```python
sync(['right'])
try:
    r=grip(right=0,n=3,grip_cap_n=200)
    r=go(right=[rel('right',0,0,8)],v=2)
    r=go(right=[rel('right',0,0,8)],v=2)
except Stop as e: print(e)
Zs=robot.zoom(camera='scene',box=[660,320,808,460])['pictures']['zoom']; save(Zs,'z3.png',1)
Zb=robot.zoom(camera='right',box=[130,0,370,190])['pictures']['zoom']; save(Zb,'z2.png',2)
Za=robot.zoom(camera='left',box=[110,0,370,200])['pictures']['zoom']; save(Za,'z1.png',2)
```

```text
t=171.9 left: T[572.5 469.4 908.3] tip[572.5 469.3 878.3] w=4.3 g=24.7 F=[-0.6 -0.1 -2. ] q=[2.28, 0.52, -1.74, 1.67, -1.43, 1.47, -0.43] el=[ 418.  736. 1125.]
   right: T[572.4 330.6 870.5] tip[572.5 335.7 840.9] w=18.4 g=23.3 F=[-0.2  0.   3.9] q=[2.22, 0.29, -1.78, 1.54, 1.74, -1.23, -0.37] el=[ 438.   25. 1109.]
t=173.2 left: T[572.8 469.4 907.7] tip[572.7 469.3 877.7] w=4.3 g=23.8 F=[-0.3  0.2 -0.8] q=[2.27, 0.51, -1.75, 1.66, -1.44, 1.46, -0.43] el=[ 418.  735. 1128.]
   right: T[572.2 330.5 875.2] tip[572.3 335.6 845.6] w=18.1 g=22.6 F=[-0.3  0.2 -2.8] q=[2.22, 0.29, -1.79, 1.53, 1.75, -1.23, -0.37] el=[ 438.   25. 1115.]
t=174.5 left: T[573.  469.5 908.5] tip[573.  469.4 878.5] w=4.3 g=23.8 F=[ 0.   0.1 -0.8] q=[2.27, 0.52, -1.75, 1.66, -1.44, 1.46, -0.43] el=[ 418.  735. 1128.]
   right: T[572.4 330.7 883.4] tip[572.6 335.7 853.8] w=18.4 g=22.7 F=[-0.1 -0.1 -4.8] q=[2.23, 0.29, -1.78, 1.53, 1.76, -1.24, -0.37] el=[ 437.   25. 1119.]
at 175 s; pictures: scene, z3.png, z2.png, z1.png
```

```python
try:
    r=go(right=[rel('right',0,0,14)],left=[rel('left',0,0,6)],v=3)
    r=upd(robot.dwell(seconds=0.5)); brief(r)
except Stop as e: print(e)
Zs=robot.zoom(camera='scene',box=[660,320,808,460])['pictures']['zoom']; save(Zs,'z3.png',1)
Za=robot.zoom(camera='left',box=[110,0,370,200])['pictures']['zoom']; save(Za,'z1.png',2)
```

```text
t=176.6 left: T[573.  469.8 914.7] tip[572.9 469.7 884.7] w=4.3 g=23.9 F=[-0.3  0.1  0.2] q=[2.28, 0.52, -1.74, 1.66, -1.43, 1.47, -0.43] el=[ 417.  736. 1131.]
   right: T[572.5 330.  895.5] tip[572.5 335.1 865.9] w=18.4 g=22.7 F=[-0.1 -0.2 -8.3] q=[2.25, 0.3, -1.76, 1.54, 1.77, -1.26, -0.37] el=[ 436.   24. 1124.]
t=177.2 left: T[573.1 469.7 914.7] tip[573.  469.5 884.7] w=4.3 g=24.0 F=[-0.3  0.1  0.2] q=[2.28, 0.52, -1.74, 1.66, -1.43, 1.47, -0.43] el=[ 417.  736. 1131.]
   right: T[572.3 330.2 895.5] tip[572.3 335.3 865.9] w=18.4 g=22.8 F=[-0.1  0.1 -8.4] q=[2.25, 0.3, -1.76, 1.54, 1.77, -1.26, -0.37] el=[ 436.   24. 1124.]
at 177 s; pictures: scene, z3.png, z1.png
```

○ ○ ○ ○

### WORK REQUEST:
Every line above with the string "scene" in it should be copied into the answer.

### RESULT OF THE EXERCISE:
Zs=robot.zoom(camera='scene',box=[660,320,808,460])['pictures']['zoom']; save(Zs,'z3.png',1)
at 175 s; pictures: scene, z3.png, z2.png, z1.png
Zs=robot.zoom(camera='scene',box=[660,320,808,460])['pictures']['zoom']; save(Zs,'z3.png',1)
at 177 s; pictures: scene, z3.png, z1.png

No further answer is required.